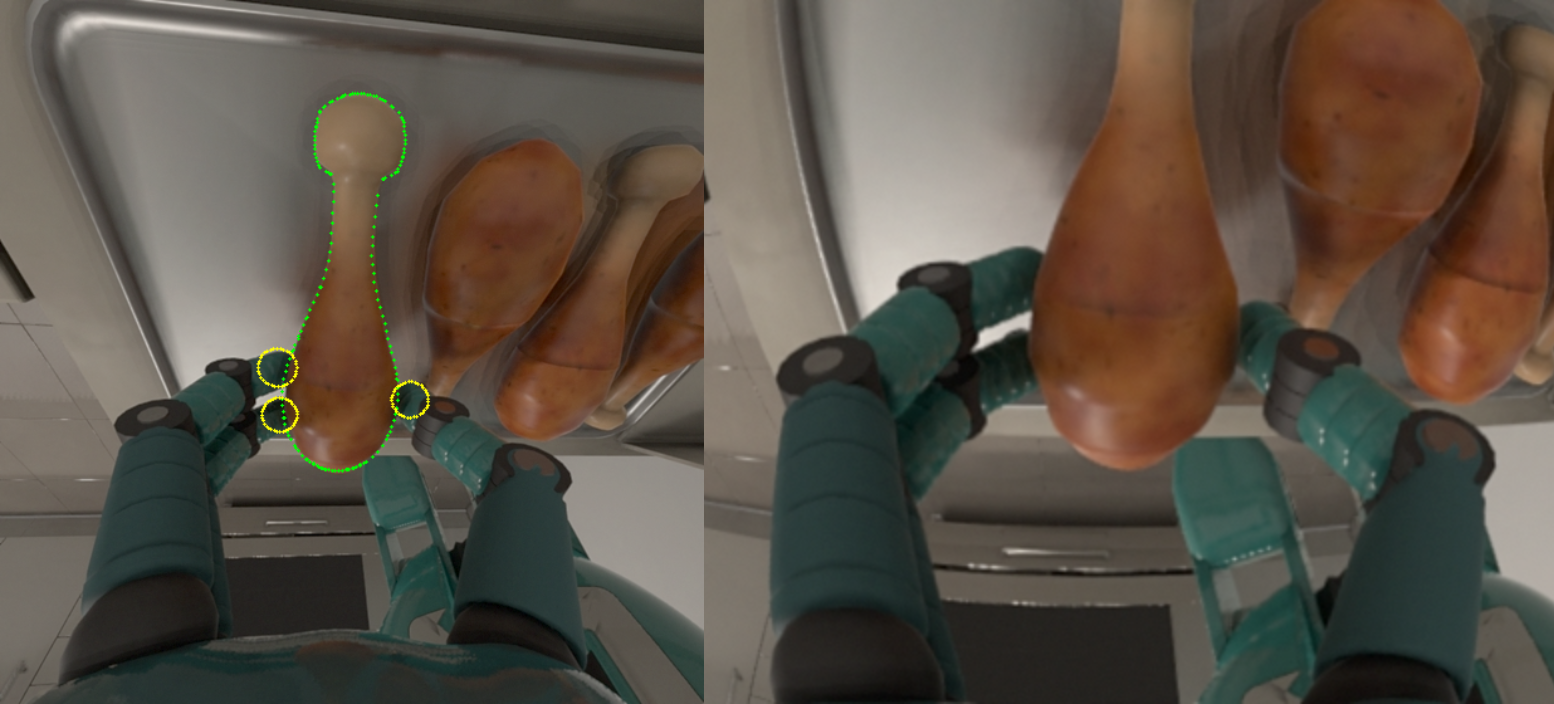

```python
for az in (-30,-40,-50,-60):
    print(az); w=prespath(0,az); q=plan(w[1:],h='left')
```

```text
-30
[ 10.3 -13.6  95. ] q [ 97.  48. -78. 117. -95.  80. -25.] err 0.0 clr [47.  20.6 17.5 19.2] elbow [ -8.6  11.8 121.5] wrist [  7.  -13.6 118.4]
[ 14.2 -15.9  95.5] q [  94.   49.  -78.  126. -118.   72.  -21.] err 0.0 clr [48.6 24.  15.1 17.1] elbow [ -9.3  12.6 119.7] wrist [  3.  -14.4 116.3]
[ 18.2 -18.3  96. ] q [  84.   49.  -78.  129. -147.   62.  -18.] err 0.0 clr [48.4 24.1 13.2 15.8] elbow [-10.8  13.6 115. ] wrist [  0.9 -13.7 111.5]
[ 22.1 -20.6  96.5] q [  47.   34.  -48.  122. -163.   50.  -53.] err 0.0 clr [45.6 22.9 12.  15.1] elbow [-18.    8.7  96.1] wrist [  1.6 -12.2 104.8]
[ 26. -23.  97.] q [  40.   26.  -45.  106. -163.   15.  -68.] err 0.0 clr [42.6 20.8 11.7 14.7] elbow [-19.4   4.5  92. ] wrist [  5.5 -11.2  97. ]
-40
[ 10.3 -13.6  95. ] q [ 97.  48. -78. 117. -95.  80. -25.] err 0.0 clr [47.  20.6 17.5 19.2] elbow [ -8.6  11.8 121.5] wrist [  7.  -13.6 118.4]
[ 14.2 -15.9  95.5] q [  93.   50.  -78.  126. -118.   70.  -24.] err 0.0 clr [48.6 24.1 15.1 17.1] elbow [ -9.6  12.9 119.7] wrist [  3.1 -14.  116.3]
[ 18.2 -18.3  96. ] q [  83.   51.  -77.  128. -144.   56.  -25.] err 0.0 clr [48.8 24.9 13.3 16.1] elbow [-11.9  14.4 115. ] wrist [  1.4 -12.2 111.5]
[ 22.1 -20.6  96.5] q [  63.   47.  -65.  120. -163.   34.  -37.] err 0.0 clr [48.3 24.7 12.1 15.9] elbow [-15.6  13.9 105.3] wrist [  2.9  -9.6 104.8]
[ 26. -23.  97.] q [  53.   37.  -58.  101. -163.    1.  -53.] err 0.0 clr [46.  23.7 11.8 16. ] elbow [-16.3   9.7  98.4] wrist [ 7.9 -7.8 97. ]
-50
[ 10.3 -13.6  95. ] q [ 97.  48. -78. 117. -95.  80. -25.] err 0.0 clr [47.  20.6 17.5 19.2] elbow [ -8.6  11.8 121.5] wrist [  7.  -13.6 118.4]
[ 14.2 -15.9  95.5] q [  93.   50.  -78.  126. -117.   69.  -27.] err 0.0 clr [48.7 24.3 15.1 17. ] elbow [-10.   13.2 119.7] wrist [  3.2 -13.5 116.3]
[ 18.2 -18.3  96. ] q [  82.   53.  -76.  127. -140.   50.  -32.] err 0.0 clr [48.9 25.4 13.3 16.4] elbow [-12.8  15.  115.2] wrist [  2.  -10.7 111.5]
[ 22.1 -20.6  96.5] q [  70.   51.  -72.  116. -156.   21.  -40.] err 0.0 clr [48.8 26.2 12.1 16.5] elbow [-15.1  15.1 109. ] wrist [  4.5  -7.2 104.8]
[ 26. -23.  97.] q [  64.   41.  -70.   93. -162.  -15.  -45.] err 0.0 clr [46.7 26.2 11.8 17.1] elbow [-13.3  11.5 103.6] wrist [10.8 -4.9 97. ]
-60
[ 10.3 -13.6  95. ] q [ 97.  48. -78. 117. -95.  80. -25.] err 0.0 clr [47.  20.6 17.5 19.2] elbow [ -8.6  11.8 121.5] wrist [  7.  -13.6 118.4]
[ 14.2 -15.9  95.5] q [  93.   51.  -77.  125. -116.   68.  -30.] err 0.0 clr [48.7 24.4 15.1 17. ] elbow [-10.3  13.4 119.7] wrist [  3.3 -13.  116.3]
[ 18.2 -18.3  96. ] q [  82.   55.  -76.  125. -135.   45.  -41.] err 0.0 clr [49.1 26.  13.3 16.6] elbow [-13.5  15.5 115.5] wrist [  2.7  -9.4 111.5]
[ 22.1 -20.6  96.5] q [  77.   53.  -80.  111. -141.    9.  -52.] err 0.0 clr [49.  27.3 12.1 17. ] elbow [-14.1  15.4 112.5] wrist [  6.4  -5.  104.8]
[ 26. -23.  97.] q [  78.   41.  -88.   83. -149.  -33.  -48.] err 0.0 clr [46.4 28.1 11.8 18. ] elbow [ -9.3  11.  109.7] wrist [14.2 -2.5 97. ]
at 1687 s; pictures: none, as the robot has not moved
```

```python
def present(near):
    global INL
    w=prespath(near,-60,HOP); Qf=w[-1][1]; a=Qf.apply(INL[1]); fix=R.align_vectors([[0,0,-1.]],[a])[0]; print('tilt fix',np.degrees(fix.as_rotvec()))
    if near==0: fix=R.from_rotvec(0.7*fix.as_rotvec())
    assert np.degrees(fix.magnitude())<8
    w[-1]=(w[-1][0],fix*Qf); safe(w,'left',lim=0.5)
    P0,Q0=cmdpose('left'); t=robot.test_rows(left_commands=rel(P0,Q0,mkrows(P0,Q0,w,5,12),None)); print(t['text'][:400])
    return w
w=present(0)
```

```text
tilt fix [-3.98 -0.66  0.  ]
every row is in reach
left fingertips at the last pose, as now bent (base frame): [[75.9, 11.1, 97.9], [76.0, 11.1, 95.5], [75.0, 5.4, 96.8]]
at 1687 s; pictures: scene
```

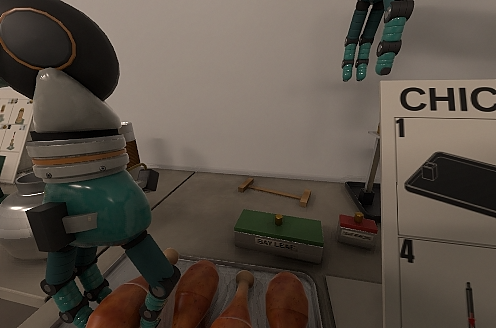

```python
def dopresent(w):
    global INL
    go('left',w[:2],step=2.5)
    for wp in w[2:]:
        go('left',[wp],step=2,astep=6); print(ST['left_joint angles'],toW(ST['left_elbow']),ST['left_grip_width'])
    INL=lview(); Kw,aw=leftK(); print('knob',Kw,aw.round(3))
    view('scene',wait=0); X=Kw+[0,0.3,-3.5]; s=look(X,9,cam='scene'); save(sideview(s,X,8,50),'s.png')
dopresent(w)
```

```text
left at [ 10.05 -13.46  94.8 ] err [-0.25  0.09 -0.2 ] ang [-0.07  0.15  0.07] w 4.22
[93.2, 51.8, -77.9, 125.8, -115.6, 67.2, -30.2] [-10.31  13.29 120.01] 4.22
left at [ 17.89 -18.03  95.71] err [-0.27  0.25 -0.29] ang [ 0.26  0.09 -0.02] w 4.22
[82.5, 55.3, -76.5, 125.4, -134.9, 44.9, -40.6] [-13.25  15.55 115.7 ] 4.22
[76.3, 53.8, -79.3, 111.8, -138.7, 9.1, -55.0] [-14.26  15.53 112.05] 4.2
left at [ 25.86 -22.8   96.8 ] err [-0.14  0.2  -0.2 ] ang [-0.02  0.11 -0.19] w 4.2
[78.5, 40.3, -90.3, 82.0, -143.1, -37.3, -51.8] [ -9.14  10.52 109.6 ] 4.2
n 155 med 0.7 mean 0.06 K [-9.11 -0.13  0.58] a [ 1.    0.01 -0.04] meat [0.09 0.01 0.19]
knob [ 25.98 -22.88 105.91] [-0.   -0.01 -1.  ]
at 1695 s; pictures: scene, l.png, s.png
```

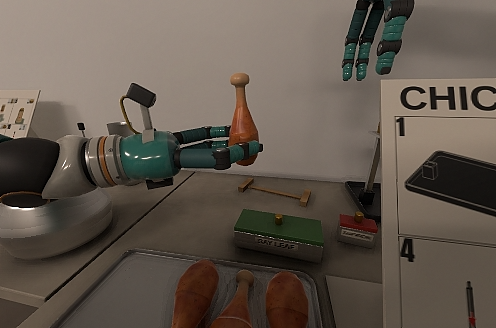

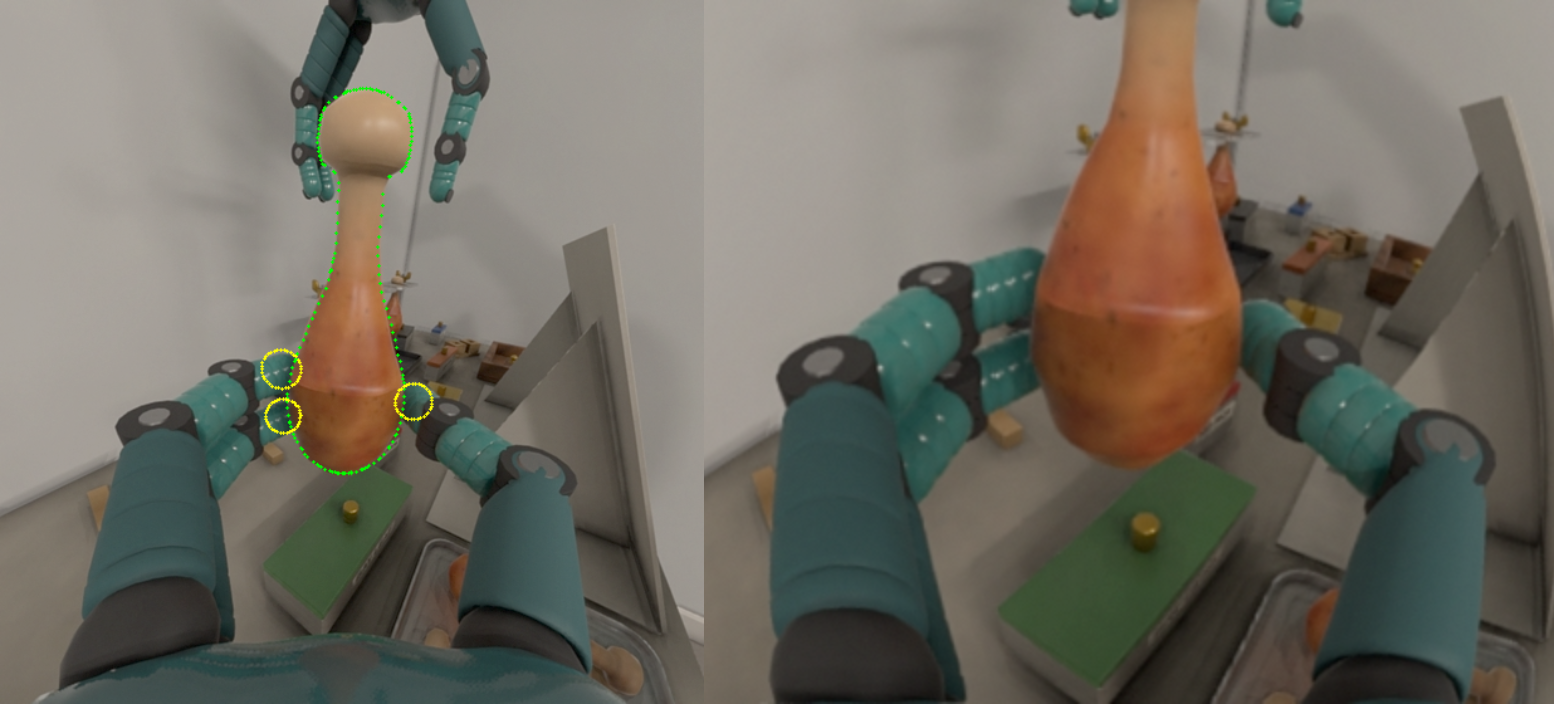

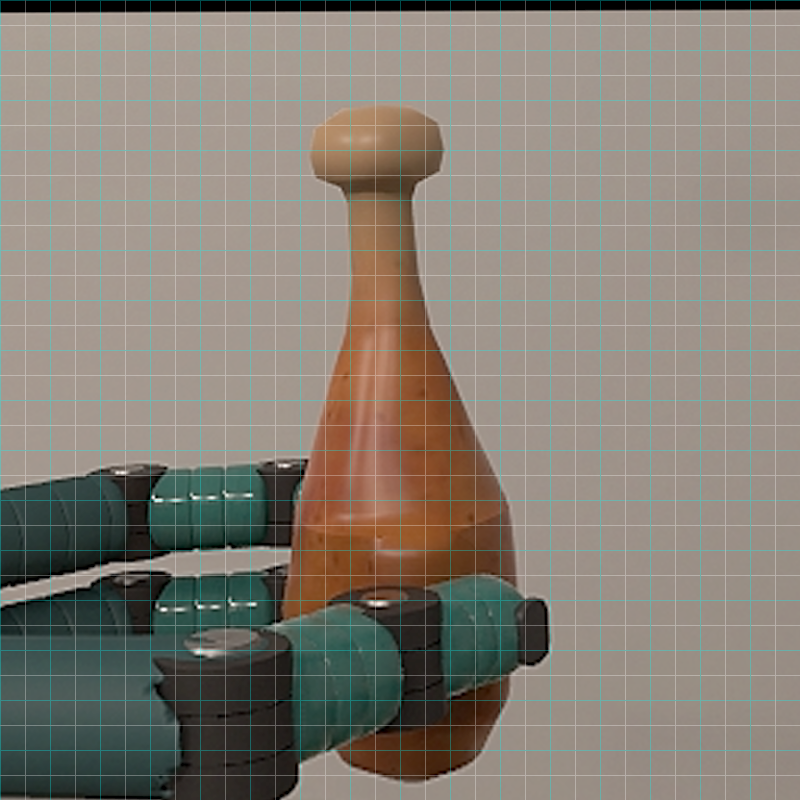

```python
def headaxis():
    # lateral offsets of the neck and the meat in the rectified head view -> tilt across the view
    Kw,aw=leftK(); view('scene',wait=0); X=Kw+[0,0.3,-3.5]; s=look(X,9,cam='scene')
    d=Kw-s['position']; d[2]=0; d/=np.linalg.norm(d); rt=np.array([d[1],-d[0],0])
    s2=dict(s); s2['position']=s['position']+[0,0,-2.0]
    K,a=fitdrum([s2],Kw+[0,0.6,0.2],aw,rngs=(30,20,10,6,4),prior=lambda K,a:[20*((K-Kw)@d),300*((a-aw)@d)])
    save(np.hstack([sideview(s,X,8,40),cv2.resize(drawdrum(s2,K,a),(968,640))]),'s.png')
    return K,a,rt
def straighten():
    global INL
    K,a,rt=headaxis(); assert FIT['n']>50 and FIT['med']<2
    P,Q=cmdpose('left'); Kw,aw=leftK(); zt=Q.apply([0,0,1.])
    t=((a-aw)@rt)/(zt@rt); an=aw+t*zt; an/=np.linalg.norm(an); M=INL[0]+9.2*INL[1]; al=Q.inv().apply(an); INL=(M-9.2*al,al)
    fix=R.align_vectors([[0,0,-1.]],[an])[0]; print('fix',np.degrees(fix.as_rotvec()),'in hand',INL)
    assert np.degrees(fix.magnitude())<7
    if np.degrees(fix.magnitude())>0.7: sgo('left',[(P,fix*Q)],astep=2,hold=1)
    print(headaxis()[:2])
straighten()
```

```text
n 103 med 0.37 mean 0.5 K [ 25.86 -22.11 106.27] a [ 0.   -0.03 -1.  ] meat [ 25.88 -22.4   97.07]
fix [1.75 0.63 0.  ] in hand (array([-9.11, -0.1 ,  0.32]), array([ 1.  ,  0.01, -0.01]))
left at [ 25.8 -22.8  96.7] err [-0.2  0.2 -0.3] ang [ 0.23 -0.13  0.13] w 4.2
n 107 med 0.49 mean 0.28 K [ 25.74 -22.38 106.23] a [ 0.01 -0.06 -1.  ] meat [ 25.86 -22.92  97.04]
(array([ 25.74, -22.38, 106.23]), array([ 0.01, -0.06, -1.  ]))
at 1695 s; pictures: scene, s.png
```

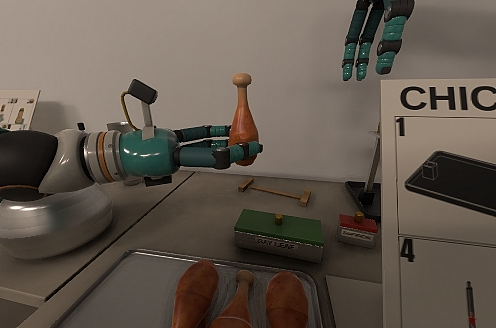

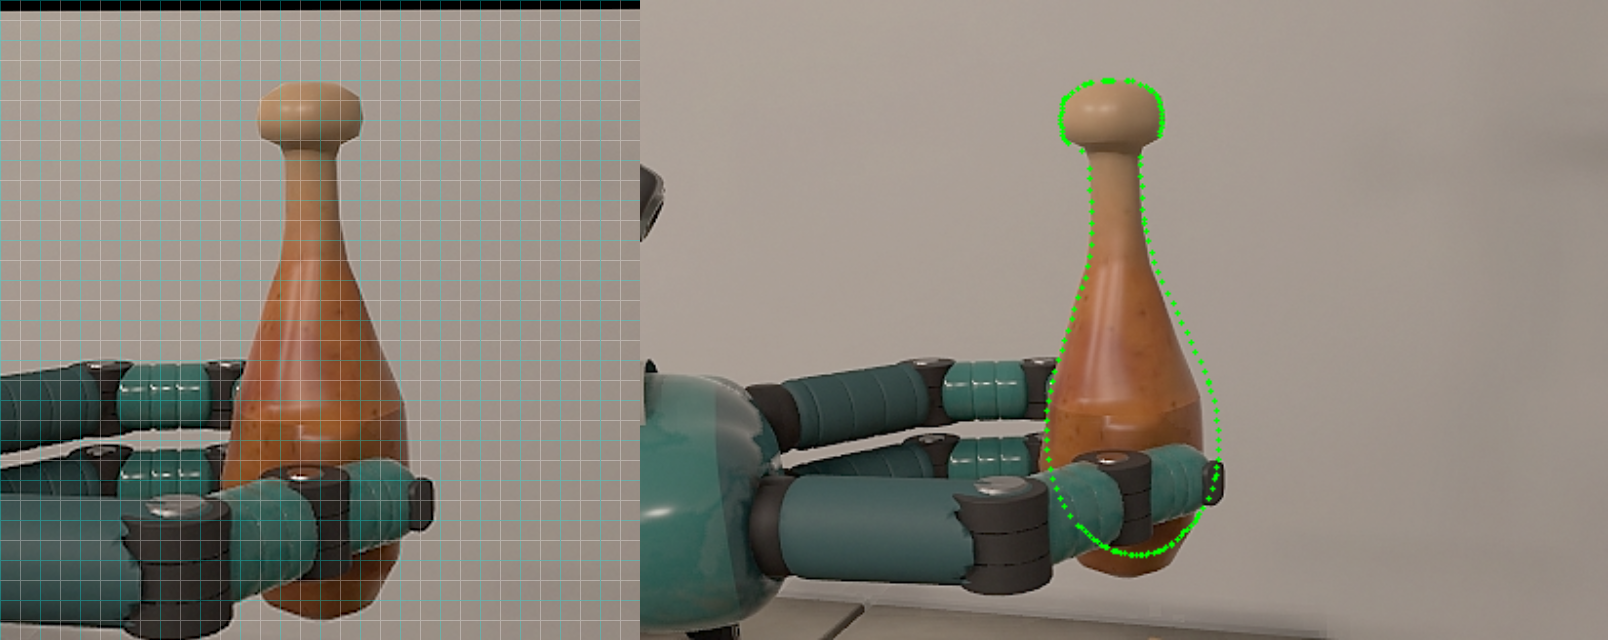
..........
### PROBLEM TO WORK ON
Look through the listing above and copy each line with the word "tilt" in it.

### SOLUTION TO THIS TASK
    w=prespath(near,-60,HOP); Qf=w[-1][1]; a=Qf.apply(INL[1]); fix=R.align_vectors([[0,0,-1.]],[a])[0]; print('tilt fix',np.degrees(fix.as_rotvec()))
tilt fix [-3.98 -0.66  0.  ]
    # lateral offsets of the neck and the meat in the rectified head view -> tilt across the view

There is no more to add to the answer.